You expected me to cry, I bet.
Granted, I nearly lost it when I glanced over and saw my husband tearing up.
But I didn’t. I held it together.
It was time. Everything was signaling it – from the five year old’s dead-forward focus climbing up the bus steps and heading off to kindergarten, to the sudden drop in air temperature that had me scrambling for a toque, to the trees dropping their leaves, a metaphor I now treat as the season’s lesson in the art of letting go.
Maybe I didn’t cry because I’m genuinely excited for him. Or because I’m still a bit stunned to find myself here. Or because I can’t wait to run back to my computer and bang away uninterrupted for hours. Or to go to the toilet alone! Or maybe it’s because I was concentrating so hard on getting it right. How exactly do you launch a human being into an uncertain world?
I packed an excess of snacks. I said, “Have a great day.”
And then just let go.
It’s not as if I could give him any last minute advice. What could I tell him? I’ve had five years to prepare him for the first day of kindergarten, and the Morning Of is officially the point of no return. I wish I’d been more cognizant of that.
And yet, I’m pretty sure if I had asked him “what do you think is important to remember today?” that he’d say, “be kind and be a good listener.” I figure that’s as good a place to start as any.
He’ll pick up the rest on the fly.
It’s hard to sit with that, that he will work it out as he goes.
He will work it out on his own. But he won’t be on his own. It just won’t be me running interference.
This lesson keeps coming back to me, the defining theme of my experience of motherhood: I’m totally unprepared, but whatever I need, I have within me. And the shortfall will be made up by the people around me.
The week before school started, we headed off to the Pemberton Farmers’ Market, toting our garden’s most giant zucchini. We were geared up to participate in the second annual zucchini derby. We had our squash, the craft supplies would be provided, we couldn’t wait. But when we arrived, the race ramp was already the centre of activity, and all the kids who’d already built their zucchini vehicles at home were entering the derby.
I felt a surge of panic, a definite sense of having let the kid down. Why hadn’t we built the stupid zucchini vehicle at home? With a garage full of tools and industrial glues and a very handy Dad and a cupboard full of monster trucks and Lego and other wheeled things…?
As I quietly freaked out, the five year old went to work, exploring the basket of supplies that Molli Reynolds, Farmers Market Manager extraordinaire had supplied, scooping out little seats, sticking skewers in random places, tying ribbons and flags around it. It was beautiful, but it wasn’t going to roll. I felt the limitations of my inventor skills. Then the other kids came over, excited by the chance to start making all over again, and suddenly five heads came together to try and solve the problem of getting us ready to race.
Wheels were found. The zucchini became roadworthy. It was tested, improved, raced again. I stepped back and watched my little boy have a deep and genuine experience of collaboration, persistence, creativity, community – things I could never have engineered for him by carefully crafting a zucchini truck via youtube instructional video at home, by “setting him up for success.”
He’s showing up to kindergarten in the same way. A pack of snacks, empty hands, an open mind. And it will come together. I know it will. I trust it will. I have experienced it myself. I was reminded of it again at the Farmers Market. I keep reminding myself. And I give myself permission to just be excited for him, for the beautiful, spontaneous, sweet ways that it will all play out, the ways I can not envision or engineer.

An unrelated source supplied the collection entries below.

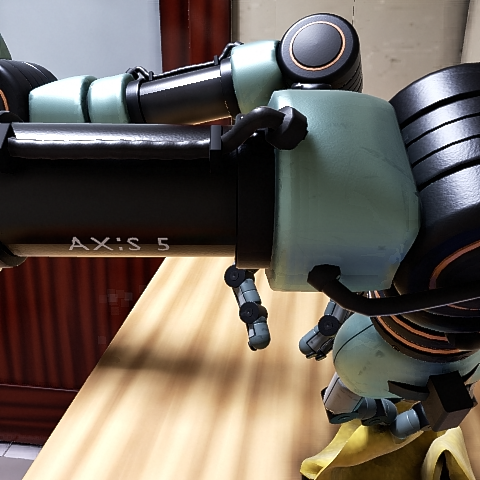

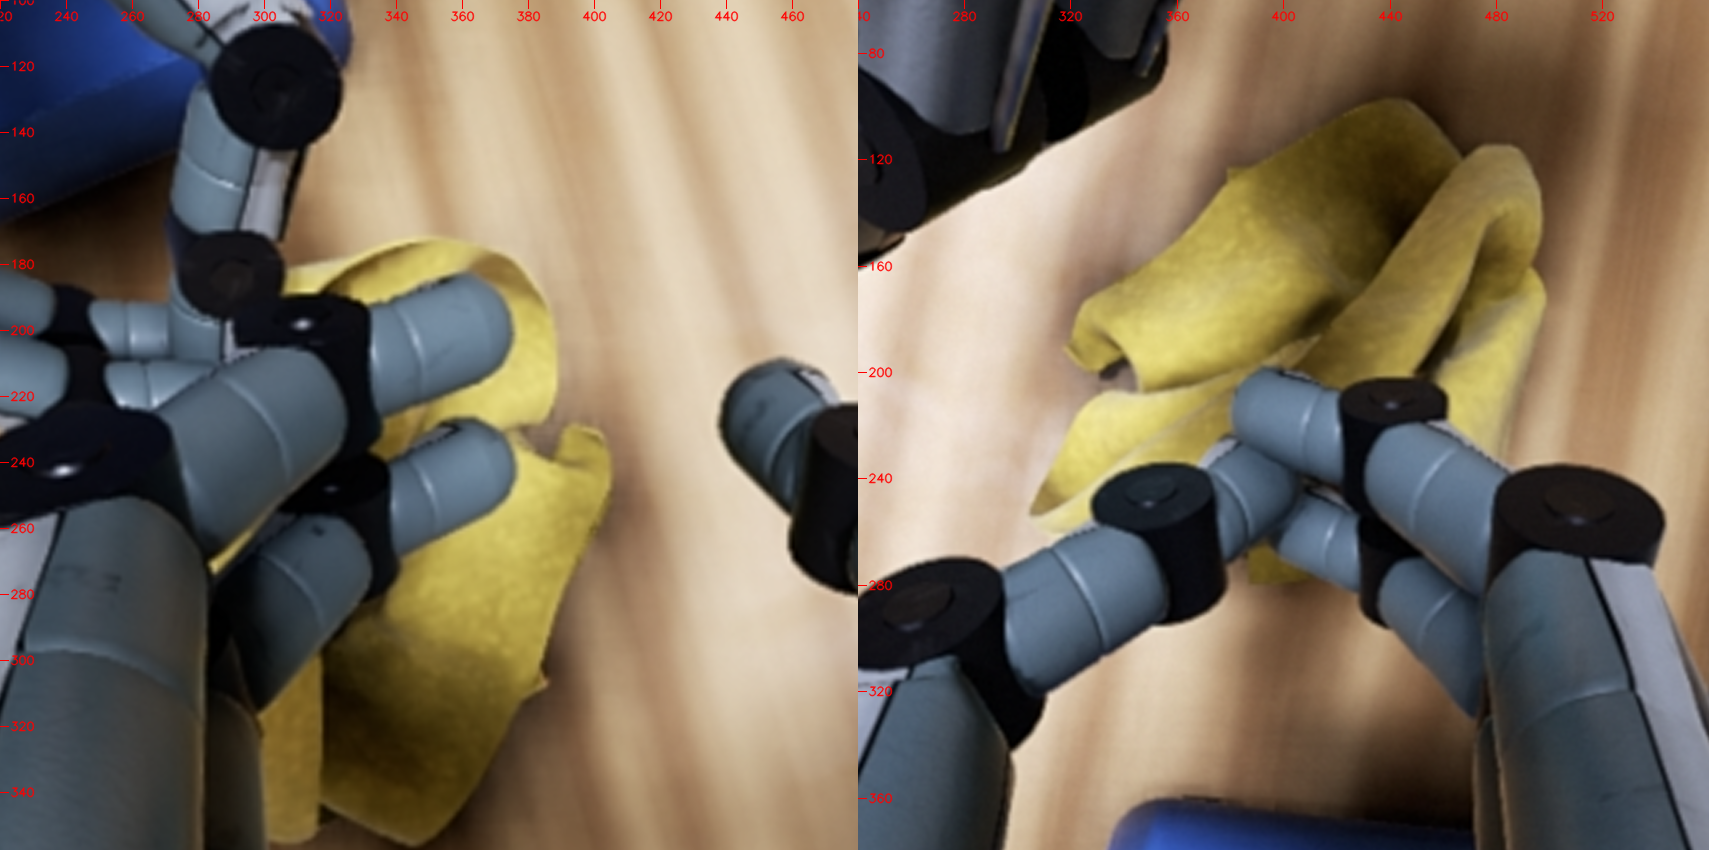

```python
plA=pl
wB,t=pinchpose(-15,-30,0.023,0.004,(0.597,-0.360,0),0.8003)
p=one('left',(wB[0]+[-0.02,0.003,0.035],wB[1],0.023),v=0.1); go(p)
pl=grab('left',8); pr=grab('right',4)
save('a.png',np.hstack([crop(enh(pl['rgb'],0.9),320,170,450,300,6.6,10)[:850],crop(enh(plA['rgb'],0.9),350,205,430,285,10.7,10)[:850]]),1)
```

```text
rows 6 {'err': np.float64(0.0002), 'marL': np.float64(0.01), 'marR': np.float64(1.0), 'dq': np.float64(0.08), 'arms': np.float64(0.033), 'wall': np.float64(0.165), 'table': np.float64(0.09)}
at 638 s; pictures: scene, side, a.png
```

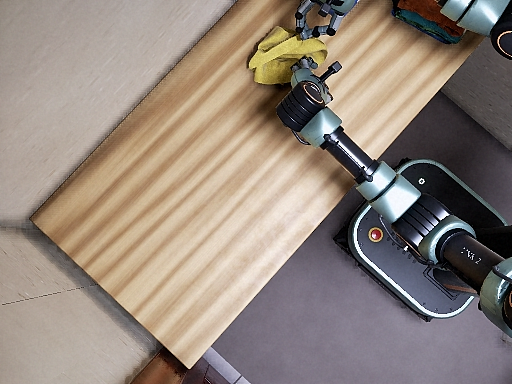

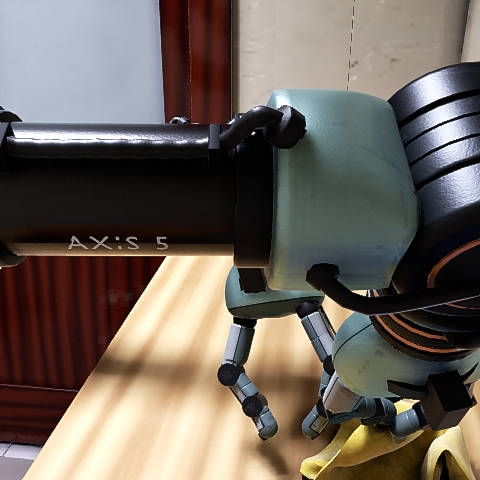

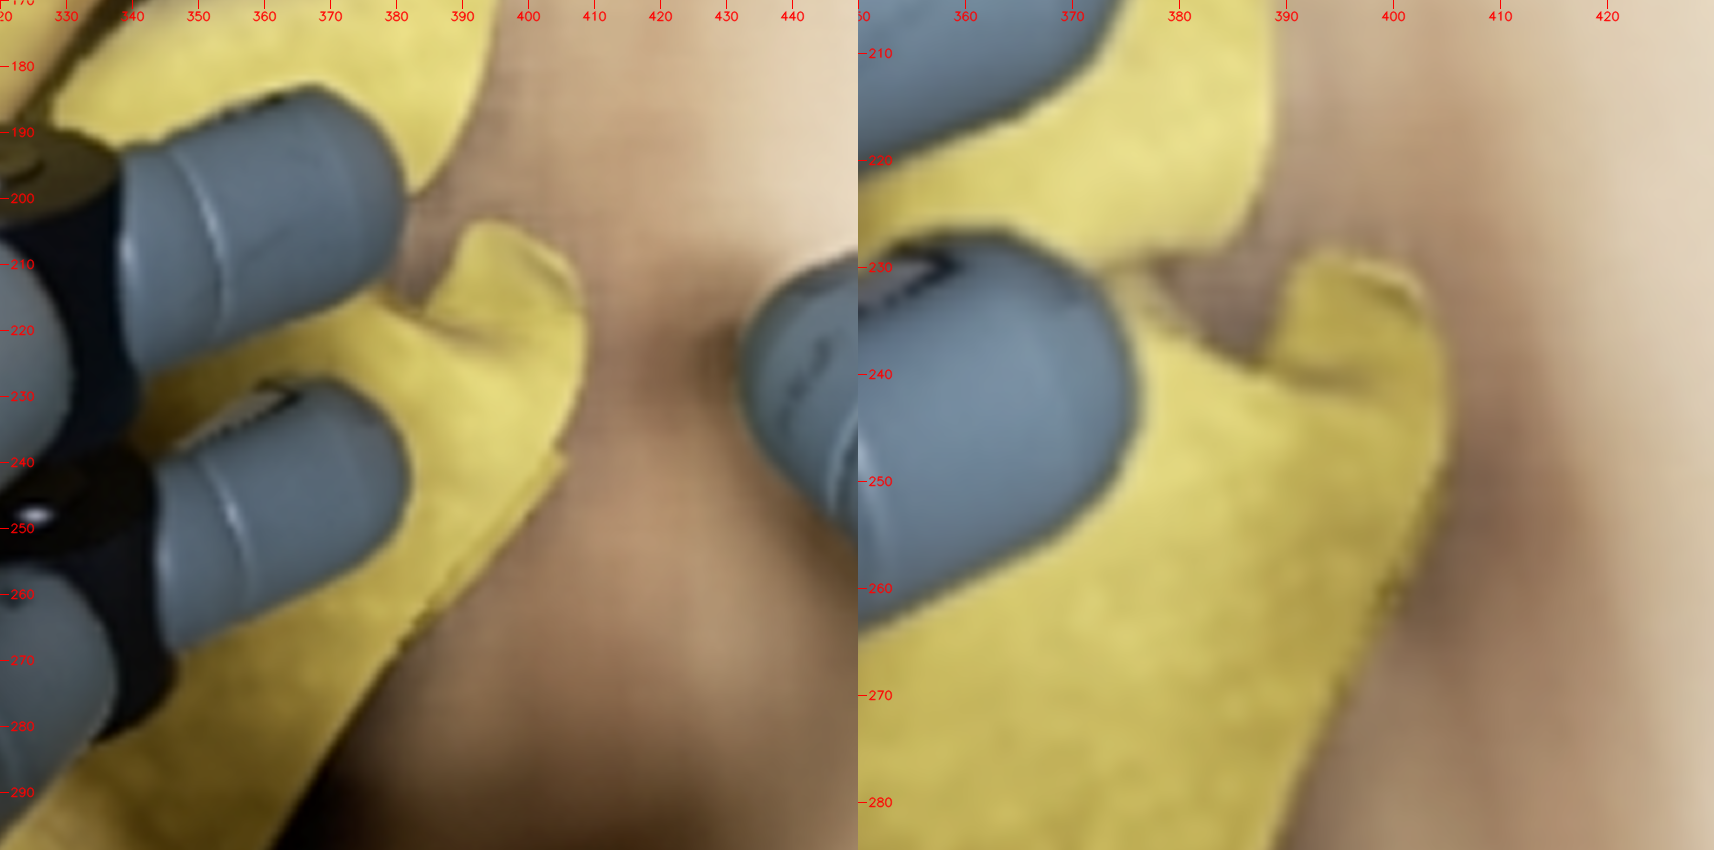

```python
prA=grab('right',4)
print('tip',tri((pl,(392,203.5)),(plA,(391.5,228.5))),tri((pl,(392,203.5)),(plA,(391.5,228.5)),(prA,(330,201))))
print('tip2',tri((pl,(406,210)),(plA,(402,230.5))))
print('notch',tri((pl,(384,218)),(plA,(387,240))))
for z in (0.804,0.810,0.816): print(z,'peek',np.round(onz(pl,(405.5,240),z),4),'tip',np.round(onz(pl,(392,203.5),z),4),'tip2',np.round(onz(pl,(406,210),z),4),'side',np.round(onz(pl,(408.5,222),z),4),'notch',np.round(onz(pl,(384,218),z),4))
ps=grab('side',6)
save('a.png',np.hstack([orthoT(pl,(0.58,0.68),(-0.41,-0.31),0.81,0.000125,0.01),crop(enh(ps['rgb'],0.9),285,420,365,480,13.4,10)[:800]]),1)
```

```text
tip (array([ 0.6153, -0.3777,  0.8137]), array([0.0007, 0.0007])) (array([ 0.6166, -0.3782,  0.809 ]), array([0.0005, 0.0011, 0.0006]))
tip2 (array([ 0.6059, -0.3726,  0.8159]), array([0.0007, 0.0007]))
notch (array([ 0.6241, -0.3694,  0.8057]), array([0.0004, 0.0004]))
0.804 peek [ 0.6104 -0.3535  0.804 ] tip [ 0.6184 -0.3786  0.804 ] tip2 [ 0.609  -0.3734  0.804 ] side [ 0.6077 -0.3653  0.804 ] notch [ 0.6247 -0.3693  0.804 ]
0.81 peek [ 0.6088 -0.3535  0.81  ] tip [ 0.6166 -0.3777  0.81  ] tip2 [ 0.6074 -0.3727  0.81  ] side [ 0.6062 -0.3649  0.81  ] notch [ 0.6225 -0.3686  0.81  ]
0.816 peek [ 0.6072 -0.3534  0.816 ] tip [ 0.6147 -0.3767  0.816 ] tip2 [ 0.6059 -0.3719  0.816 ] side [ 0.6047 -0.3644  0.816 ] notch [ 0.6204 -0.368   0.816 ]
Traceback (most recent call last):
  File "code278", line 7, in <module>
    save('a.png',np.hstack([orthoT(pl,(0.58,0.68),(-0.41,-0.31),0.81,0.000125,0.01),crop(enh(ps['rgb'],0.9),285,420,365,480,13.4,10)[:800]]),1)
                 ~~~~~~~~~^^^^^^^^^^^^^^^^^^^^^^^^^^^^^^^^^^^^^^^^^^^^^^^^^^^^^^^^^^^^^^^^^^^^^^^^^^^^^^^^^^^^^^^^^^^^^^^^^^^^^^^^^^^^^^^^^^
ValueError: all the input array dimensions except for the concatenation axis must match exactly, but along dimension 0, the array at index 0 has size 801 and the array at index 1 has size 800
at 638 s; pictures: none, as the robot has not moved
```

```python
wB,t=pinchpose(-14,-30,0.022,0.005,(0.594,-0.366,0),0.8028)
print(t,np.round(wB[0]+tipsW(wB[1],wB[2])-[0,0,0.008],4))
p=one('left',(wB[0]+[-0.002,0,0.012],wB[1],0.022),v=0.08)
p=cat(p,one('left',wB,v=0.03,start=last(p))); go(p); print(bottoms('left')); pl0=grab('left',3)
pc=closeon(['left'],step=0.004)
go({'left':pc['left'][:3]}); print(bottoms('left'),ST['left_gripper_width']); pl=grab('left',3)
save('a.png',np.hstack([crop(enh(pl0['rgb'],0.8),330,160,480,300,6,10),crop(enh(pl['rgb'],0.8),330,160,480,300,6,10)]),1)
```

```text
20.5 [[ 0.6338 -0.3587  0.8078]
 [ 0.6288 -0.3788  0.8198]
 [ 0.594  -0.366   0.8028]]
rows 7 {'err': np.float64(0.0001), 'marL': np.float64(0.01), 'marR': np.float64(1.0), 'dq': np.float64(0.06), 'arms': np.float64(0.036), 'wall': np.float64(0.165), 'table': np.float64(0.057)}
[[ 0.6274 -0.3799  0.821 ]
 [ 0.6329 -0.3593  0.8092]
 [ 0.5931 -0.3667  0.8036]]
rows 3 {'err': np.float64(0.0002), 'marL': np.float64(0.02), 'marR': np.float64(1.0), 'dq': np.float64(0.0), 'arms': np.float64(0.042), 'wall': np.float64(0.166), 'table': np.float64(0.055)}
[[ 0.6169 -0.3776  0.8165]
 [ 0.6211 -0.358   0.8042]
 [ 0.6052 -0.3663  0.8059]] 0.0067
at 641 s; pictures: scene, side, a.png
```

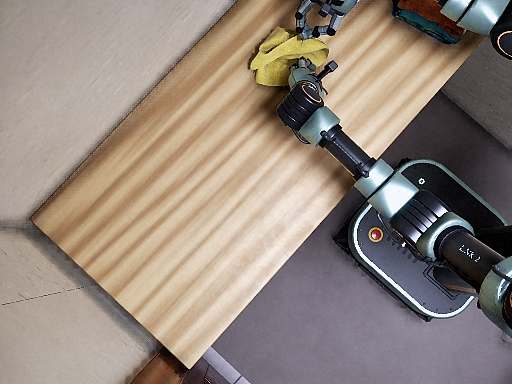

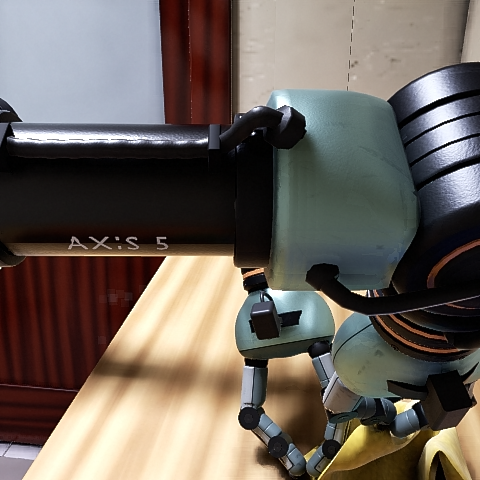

When he stepped onto the bus, with his 12 year old neighbour as a self-appointed chaperone, the driver greeted him with a huge smile and a kind word, and I felt this stark and sudden realization: I am more dependent on the kindness of the world than ever.
I wanted to hug the neighbour kid, the bus driver, the person in the car behind the bus patiently waiting for the red lights to stop flashing. But they’re not my relationships now. They’re his.
And these are not my stories any more. They’re his.
I cannot run interference, I cannot provide protection, I cannot navigate the world ahead of him, offer translations, intervene in conflicts. I cannot engineer the situations so that things go smoothly, don’t hurt, so that the friendships are ready-made and waiting.
I have to trust him to find his own way. And I have to depend on the kindness of strangers.
All that is left for me to do is be kind – not to be a good person, or feel high on myself, but because I need people to care about a random child. Mine. I need others to extend the net of love and concern beyond their own inner circle, beyond their own loved ones. I can’t go out ahead of him and clear the path, but I can let him make his own, and put out into the world the exact kind of energy that I want him to bump into, and hope that it grows, exponentially, around us all.